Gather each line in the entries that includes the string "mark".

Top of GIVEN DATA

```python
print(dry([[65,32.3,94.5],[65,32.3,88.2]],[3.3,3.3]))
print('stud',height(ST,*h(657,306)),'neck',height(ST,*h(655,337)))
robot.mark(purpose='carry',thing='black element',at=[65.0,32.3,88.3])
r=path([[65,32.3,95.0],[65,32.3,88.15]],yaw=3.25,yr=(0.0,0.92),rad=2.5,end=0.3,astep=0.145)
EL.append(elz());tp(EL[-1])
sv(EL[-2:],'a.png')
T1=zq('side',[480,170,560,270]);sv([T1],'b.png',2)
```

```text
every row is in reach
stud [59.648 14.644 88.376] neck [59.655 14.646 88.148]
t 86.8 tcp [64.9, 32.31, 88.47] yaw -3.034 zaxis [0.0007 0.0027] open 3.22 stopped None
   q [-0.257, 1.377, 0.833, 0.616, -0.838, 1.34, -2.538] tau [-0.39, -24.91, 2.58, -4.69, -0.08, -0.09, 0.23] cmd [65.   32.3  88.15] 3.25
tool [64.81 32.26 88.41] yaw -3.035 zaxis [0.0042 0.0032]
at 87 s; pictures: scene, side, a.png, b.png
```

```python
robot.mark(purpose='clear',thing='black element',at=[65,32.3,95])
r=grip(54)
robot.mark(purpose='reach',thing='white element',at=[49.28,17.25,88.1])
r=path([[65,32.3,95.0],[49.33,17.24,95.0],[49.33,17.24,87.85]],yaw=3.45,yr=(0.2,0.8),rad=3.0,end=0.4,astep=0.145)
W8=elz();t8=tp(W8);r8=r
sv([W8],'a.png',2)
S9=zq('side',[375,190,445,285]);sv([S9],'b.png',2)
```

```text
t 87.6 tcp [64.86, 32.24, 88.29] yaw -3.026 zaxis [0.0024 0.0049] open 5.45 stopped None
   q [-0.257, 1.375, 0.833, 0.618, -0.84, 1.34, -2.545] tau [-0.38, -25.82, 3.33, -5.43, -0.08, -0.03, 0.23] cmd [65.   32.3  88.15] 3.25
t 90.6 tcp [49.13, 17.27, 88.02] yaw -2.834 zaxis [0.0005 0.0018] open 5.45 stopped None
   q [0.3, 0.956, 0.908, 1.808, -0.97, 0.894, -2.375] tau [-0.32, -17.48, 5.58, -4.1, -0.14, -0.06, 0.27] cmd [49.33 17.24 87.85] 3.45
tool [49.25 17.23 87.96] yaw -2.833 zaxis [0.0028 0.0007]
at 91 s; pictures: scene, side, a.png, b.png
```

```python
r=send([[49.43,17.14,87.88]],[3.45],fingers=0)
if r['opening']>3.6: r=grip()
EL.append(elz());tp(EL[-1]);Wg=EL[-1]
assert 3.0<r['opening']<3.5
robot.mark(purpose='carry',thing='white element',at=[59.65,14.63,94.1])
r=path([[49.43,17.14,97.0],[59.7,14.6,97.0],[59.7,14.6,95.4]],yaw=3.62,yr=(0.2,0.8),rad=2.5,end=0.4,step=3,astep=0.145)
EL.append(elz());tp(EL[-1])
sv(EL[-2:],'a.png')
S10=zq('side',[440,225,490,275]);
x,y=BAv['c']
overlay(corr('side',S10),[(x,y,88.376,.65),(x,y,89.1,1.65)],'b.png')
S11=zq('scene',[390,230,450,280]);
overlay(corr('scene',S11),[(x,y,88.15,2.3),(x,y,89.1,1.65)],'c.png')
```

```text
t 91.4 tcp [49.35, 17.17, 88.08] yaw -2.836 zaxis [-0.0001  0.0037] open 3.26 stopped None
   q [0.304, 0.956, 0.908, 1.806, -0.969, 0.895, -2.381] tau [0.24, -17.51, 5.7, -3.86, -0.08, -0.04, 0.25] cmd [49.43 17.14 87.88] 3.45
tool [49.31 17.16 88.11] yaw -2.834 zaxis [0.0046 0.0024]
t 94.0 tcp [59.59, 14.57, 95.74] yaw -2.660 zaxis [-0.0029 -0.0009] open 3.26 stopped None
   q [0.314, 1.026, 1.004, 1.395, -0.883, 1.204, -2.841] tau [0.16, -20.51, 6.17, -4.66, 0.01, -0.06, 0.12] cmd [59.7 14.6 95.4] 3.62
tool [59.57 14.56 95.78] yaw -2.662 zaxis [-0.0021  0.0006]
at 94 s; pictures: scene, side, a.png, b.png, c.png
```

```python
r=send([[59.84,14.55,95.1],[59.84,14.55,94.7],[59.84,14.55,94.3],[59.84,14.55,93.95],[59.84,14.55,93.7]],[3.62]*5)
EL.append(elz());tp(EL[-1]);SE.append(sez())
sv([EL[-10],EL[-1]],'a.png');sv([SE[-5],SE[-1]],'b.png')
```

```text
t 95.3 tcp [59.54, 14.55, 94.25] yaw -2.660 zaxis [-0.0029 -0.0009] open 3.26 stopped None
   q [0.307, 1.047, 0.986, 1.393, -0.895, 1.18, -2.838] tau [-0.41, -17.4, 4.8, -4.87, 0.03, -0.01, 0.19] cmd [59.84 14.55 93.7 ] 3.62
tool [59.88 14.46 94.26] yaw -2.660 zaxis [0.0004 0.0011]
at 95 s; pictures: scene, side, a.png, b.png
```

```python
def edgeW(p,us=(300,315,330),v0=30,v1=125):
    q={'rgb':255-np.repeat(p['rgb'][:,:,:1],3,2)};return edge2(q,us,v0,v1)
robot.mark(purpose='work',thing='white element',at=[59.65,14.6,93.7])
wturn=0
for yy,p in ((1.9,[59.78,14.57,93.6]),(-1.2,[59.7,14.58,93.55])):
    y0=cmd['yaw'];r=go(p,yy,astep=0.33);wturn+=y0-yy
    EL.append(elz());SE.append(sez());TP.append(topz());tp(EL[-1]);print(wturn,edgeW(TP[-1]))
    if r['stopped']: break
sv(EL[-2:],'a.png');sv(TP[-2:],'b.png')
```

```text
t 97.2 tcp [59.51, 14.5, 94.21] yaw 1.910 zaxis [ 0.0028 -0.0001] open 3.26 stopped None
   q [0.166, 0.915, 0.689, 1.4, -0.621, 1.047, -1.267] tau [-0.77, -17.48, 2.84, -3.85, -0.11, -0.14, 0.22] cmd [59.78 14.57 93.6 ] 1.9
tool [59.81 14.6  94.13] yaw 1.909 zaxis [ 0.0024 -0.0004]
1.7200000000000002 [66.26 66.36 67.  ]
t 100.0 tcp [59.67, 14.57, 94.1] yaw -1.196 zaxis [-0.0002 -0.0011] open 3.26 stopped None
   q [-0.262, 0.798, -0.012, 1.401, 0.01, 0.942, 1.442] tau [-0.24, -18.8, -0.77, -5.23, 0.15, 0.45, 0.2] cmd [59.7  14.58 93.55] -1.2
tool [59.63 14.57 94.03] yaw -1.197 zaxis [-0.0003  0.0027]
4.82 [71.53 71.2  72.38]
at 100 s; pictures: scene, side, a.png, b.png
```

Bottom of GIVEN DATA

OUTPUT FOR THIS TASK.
robot.mark(purpose='carry',thing='black element',at=[65.0,32.3,88.3])
robot.mark(purpose='clear',thing='black element',at=[65,32.3,95])
robot.mark(purpose='reach',thing='white element',at=[49.28,17.25,88.1])
robot.mark(purpose='carry',thing='white element',at=[59.65,14.63,94.1])
robot.mark(purpose='work',thing='white element',at=[59.65,14.6,93.7])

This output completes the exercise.